The proposal, initially suggested by a social enterprise organization called Credence Africa, aims to create a cross-sectoral regulatory unit. This unit will oversee various aspects of VASPs’ operations, including market conduct, data protection, and digital communications infrastructure. The Finance Committee has opened the proposal for public comments, indicating a collaborative approach to developing the regulatory framework.
The joint regulatory unit could also include additional institutions designated by the Cabinet Secretary through a gazette notice. This flexibility ensures that the regulatory framework can adapt to the evolving needs of the cryptocurrency industry. The proposal has received strong backing from crypto players since its introduction to Parliament on April 4, 2025.
The Virtual Assets Chamber (VAC), Kenya’s leading policy think tank for blockchain and virtual assets, has recommended deleting a clause in the legislation – the Virtual Asset Service Providers Bill, 2025. The VAC argued that the provision, which grants the regulatory authority to conduct off-site surveillance, was “overly prescriptive” and lacked clear definitions or boundaries. The Financial Commission has agreed to abide by the VAC’s recommendation, demonstrating a commitment to refining the regulatory framework based on expert input.

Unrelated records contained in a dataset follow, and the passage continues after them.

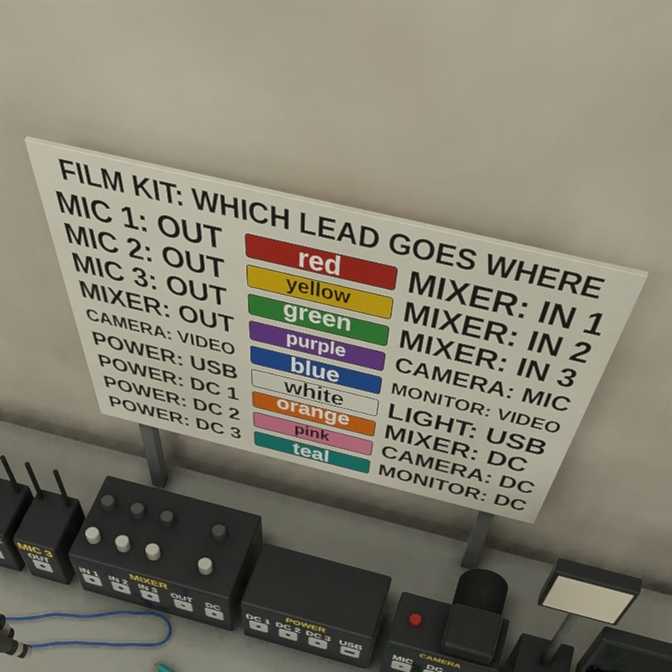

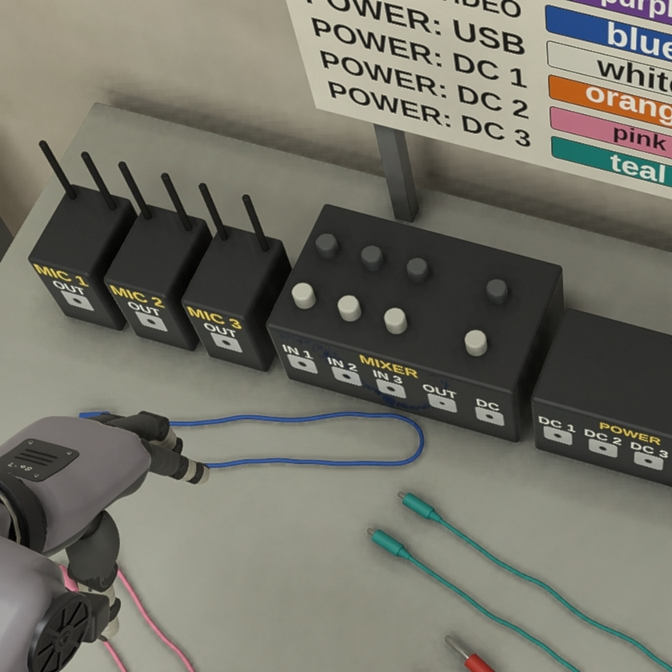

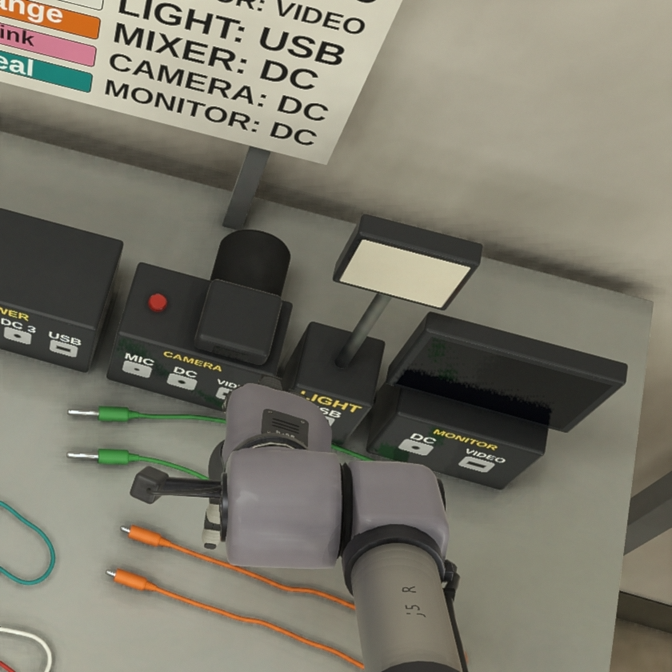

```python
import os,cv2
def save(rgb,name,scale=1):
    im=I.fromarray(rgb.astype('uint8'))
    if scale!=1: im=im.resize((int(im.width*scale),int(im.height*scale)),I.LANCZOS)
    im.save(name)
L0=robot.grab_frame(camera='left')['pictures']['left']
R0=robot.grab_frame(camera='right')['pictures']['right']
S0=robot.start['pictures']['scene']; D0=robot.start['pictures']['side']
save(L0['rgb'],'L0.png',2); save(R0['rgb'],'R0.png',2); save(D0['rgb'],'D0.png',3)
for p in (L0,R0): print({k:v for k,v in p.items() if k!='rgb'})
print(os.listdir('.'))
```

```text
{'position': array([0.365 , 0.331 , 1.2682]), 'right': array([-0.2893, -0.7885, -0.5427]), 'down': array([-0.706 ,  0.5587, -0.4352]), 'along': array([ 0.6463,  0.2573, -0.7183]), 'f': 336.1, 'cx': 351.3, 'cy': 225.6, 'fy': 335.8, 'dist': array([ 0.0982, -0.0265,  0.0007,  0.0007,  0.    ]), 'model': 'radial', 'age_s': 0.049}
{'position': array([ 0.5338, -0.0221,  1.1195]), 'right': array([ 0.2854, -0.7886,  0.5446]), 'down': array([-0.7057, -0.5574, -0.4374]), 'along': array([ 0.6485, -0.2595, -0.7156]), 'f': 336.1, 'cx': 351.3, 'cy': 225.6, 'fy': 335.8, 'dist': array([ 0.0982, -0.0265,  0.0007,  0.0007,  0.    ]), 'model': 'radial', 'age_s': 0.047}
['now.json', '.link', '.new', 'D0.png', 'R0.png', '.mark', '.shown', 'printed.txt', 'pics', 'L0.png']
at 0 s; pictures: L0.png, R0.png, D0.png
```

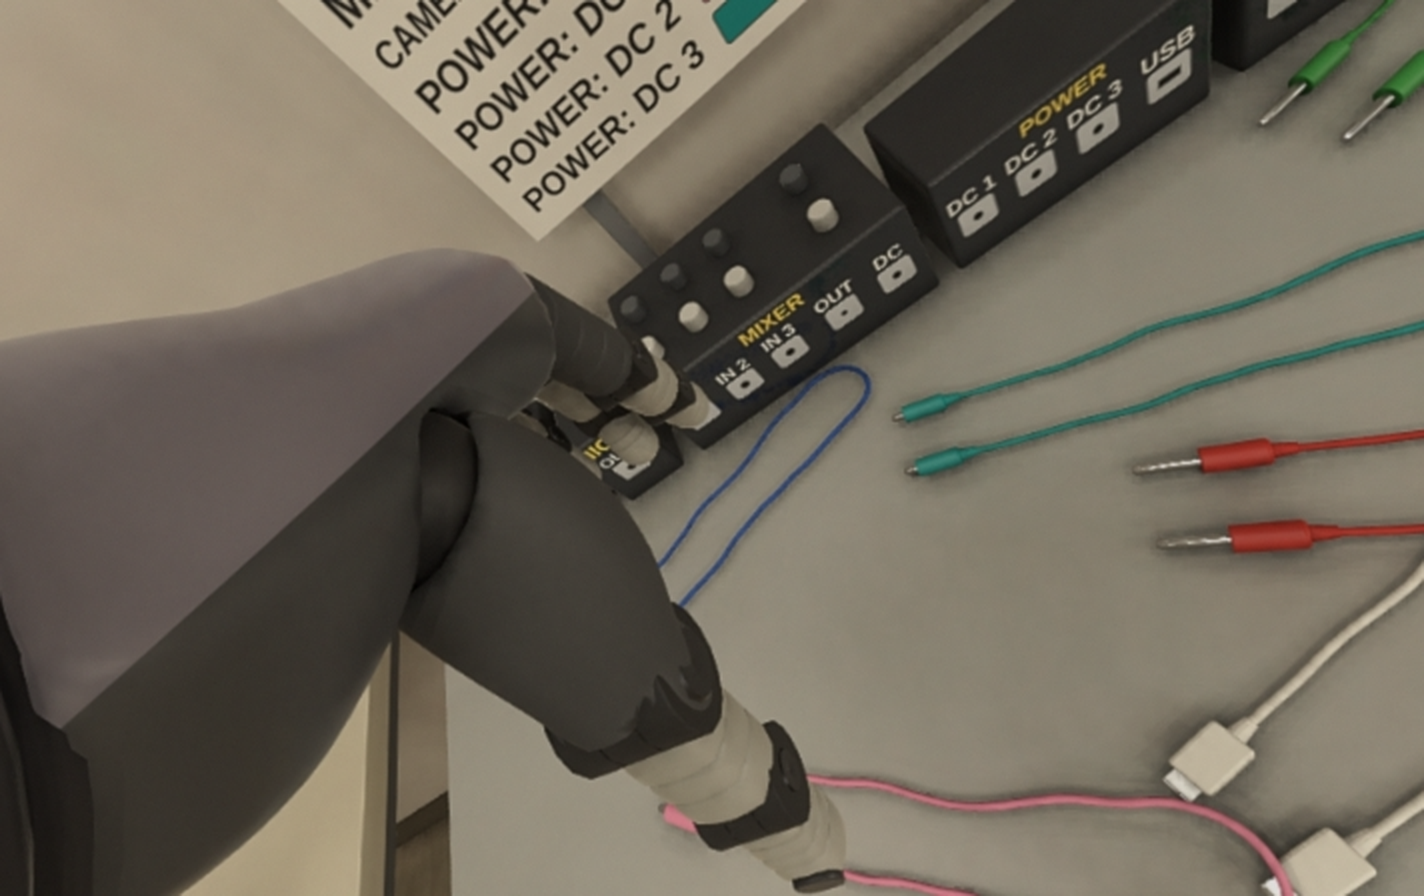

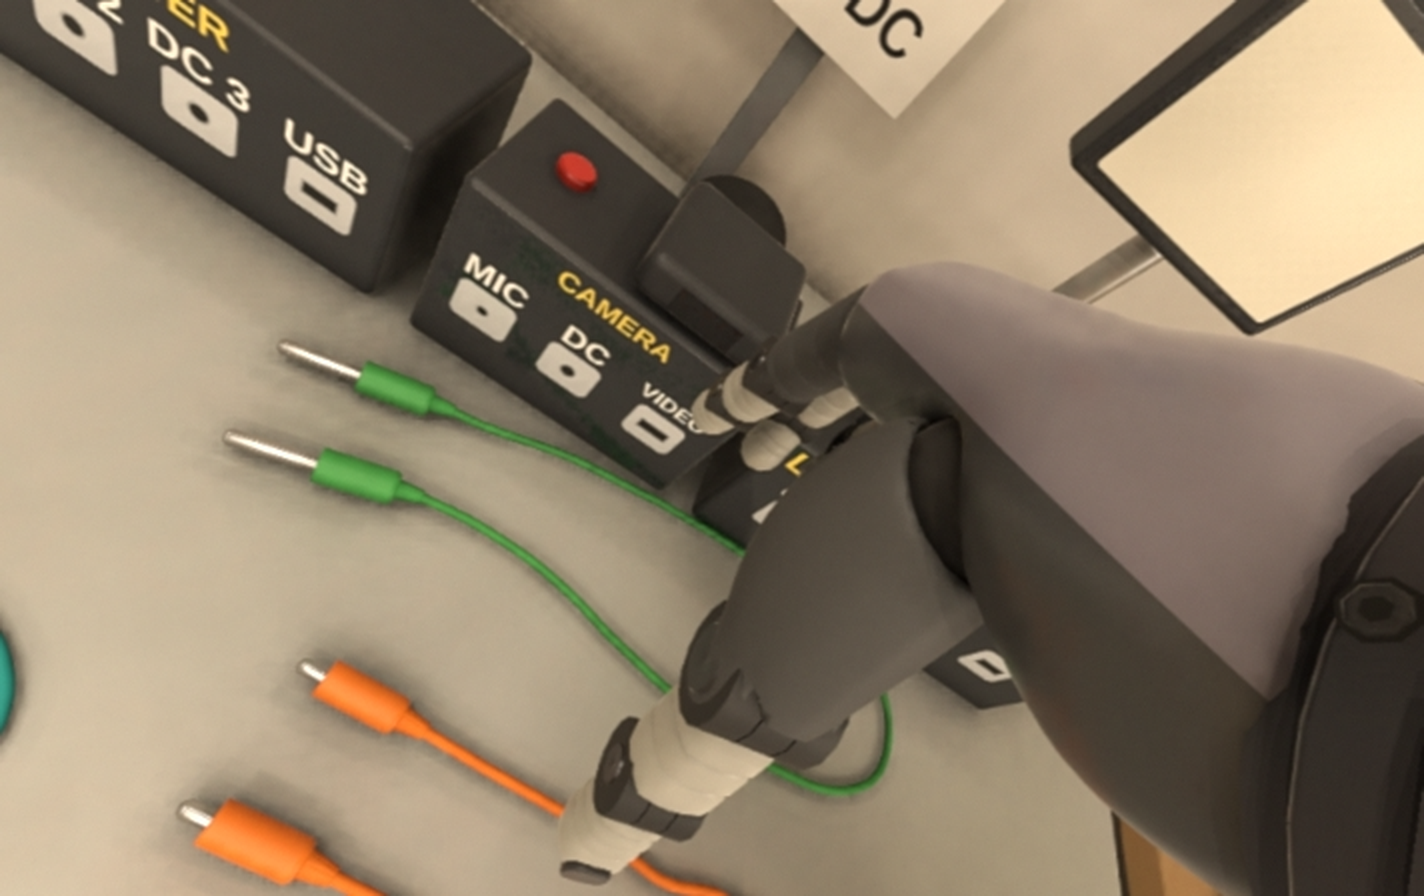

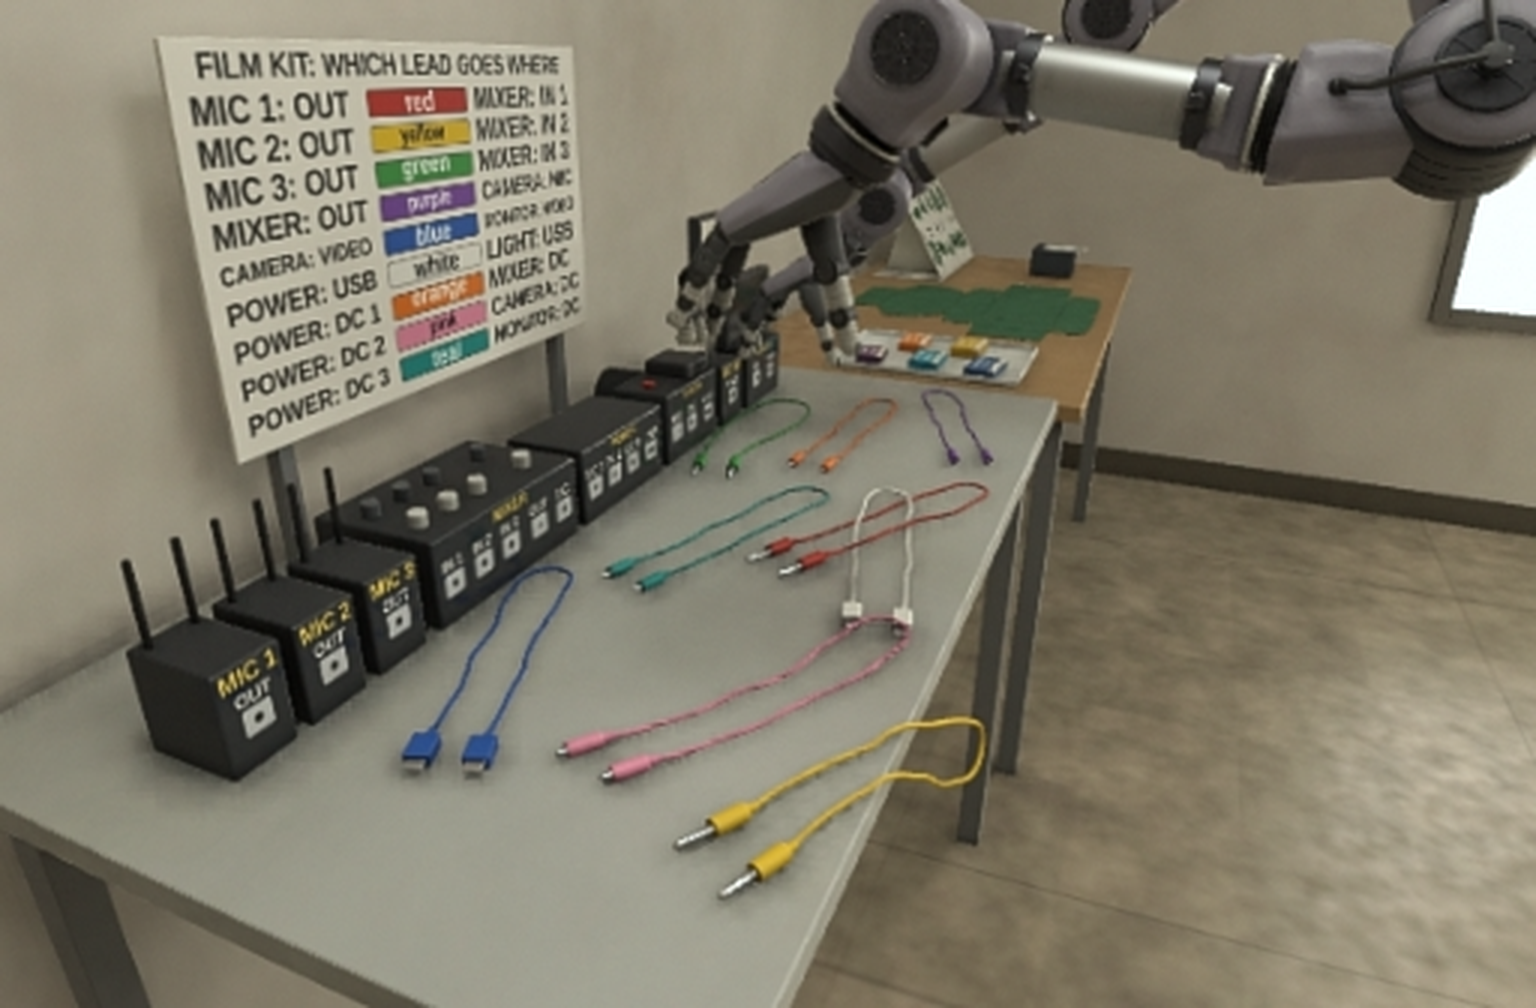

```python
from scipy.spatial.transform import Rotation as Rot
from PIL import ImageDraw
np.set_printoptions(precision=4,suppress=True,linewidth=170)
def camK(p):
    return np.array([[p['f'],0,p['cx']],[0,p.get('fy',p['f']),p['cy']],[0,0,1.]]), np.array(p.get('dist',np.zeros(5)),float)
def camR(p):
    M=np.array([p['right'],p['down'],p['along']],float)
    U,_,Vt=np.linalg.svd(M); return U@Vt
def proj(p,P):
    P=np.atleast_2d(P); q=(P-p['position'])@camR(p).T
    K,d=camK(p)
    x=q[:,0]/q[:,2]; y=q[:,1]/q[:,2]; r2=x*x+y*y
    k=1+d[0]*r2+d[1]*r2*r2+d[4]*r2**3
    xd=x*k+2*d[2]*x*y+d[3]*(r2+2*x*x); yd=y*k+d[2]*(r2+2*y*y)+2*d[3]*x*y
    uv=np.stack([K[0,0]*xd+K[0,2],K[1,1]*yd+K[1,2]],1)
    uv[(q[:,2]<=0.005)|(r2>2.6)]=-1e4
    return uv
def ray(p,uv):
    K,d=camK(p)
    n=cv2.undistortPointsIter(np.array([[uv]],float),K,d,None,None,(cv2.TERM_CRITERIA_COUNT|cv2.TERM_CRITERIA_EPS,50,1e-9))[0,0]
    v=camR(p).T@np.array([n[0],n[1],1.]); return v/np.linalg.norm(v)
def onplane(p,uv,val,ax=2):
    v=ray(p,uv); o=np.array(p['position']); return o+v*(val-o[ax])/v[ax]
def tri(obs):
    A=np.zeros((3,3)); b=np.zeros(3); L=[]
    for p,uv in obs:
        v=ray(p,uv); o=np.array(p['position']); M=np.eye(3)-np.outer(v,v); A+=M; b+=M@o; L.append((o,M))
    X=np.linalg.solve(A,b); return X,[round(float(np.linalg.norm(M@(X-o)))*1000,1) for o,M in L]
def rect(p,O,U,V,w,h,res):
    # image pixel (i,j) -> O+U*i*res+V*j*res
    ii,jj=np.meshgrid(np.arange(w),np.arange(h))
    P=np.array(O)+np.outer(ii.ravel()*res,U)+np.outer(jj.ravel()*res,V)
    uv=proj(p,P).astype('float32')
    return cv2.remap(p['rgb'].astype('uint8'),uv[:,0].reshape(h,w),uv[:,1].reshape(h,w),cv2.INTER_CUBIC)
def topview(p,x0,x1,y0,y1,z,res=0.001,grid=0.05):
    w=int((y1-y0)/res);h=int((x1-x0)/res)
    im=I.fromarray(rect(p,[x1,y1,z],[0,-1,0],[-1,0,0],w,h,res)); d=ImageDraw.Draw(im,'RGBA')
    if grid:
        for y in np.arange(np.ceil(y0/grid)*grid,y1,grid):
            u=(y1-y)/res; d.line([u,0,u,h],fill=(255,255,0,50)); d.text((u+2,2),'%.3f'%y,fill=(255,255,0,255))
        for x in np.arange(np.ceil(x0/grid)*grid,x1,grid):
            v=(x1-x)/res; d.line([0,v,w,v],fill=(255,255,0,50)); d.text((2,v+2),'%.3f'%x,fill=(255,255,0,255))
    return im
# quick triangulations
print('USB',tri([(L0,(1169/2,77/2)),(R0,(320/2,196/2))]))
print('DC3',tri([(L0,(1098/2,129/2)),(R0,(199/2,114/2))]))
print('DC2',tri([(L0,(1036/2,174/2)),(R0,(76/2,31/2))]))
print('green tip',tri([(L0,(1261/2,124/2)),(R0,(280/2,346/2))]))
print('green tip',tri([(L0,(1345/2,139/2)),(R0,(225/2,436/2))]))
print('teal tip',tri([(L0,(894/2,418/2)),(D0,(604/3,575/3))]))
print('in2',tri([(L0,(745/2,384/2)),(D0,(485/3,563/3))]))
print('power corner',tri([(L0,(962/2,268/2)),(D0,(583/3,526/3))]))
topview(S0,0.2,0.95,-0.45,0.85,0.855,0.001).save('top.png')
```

In Kenya, VASPs have faced challenges in accessing banking services due to an advisory issued by the Central Bank cautioning financial institutions against dealing with crypto-related businesses. However, the introduction of the Bill signals a significant transformation in the Kenyan virtual asset landscape. The proposal requires all crypto providers to open and maintain a bank account within Kenya, addressing issues of transparency and accountability. If passed, the Bill would make Kenya the third African nation, after Nigeria and South Africa, to have a crypto-specific law.